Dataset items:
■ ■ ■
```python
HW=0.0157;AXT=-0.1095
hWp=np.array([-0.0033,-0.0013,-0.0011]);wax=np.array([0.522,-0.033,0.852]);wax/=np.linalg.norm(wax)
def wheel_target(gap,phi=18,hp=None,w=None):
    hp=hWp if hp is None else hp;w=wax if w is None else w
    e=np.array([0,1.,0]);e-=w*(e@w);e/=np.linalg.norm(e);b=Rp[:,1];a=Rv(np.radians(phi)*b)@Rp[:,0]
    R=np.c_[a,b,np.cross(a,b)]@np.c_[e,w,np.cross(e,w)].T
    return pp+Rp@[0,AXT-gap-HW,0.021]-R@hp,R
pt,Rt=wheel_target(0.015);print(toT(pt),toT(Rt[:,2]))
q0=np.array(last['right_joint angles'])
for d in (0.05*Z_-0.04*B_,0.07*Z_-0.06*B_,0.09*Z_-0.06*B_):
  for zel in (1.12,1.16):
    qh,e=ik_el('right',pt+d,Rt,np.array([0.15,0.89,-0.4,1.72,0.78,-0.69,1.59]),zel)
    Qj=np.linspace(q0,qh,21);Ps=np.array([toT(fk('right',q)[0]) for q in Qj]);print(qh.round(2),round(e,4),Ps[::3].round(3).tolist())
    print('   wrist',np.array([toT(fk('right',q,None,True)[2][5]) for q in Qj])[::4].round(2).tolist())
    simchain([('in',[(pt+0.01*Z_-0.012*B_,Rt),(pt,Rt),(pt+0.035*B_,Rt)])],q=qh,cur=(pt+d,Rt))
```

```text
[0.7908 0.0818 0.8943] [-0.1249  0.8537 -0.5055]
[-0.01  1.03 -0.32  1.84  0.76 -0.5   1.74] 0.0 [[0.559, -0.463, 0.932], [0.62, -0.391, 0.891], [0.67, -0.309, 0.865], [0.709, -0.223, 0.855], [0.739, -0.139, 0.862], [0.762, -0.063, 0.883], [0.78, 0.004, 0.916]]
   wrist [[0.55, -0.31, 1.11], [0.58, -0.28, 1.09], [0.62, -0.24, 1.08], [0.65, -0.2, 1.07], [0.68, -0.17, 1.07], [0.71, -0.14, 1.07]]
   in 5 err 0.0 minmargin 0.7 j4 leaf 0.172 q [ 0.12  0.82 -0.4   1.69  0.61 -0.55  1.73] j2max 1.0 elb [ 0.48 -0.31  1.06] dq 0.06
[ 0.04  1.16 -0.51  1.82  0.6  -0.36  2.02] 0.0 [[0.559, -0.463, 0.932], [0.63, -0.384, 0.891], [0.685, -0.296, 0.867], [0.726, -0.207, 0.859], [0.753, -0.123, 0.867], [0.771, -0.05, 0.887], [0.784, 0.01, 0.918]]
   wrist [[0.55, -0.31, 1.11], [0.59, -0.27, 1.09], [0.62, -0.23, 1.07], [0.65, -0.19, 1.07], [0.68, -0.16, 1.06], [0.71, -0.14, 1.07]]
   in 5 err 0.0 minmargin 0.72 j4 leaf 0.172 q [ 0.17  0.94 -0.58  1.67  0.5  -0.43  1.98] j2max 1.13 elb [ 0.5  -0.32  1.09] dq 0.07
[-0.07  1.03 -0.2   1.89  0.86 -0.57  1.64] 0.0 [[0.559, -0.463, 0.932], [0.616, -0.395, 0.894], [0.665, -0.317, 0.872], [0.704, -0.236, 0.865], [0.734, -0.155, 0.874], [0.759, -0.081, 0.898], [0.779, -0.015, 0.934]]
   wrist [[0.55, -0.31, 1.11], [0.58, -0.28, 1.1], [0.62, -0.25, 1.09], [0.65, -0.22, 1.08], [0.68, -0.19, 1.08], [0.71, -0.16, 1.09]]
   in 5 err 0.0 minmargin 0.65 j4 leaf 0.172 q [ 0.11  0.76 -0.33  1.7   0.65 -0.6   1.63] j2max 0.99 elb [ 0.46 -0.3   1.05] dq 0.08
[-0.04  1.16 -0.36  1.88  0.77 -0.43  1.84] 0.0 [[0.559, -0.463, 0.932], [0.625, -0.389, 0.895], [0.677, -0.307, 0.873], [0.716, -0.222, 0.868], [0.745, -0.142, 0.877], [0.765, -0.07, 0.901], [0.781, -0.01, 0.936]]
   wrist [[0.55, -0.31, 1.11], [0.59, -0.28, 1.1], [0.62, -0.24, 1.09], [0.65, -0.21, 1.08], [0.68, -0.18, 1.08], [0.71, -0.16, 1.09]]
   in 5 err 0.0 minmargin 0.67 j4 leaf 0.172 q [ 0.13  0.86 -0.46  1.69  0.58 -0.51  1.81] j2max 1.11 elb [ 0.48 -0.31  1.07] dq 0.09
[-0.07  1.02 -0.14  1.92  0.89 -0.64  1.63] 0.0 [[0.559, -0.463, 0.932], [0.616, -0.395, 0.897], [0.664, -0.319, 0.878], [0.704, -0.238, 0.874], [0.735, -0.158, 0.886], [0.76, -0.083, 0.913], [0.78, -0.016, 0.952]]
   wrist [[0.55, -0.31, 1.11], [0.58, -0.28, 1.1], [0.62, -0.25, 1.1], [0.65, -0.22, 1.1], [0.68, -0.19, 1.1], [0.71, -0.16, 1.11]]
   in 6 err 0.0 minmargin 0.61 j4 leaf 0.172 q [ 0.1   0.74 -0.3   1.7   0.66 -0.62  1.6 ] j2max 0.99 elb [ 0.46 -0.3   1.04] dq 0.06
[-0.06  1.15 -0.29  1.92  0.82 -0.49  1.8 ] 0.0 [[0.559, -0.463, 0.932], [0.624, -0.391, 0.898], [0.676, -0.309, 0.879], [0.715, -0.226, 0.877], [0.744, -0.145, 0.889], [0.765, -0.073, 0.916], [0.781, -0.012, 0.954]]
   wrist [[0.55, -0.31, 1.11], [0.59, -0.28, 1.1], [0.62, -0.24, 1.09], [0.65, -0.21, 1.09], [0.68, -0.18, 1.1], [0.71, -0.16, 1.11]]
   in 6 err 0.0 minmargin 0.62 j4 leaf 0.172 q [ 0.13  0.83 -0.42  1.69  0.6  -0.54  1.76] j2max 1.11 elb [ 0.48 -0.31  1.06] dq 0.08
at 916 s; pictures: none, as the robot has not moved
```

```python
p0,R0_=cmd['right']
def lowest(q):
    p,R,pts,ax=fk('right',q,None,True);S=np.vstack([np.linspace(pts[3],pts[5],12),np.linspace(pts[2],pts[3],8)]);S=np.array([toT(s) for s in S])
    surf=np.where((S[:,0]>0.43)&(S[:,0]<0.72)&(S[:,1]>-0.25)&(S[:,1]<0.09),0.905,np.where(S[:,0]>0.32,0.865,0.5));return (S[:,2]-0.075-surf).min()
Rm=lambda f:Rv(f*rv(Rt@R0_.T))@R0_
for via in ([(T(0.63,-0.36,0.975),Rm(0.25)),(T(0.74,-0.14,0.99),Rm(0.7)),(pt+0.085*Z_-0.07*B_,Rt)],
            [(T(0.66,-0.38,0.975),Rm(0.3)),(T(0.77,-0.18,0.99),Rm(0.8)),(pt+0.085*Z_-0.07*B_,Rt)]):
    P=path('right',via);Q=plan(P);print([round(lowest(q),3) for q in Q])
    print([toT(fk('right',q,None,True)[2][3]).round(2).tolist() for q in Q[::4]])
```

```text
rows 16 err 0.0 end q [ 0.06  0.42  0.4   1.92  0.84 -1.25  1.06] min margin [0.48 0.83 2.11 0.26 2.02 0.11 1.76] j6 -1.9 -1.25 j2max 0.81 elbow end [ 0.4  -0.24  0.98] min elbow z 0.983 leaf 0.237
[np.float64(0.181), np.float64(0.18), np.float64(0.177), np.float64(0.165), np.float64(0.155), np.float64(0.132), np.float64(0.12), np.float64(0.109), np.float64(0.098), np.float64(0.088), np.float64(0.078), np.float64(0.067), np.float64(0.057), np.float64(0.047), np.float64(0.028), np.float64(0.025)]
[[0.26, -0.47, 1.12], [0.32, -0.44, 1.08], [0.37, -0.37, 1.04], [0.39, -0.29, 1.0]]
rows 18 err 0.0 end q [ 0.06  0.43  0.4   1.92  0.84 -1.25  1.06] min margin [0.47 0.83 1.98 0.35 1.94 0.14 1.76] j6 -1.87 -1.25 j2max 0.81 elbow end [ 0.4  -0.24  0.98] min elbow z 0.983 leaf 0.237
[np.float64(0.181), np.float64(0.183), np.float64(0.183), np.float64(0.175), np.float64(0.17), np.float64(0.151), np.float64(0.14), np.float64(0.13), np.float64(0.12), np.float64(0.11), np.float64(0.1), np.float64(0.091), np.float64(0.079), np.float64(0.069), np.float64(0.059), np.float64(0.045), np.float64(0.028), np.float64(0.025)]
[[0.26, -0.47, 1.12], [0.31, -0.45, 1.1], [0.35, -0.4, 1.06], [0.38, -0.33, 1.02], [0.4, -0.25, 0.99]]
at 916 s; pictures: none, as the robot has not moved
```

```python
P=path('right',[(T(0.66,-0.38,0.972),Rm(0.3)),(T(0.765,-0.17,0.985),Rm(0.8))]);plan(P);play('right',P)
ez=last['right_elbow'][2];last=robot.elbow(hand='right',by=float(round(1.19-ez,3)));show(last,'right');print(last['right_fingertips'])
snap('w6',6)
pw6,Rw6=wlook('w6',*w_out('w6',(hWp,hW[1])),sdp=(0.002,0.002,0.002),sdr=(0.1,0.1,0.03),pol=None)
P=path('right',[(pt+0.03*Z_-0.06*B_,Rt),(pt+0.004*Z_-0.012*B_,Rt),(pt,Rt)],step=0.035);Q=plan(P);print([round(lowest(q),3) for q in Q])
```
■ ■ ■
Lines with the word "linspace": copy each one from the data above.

    Qj=np.linspace(q0,qh,21);Ps=np.array([toT(fk('right',q)[0]) for q in Qj]);print(qh.round(2),round(e,4),Ps[::3].round(3).tolist())
    p,R,pts,ax=fk('right',q,None,True);S=np.vstack([np.linspace(pts[3],pts[5],12),np.linspace(pts[2],pts[3],8)]);S=np.array([toT(s) for s in S])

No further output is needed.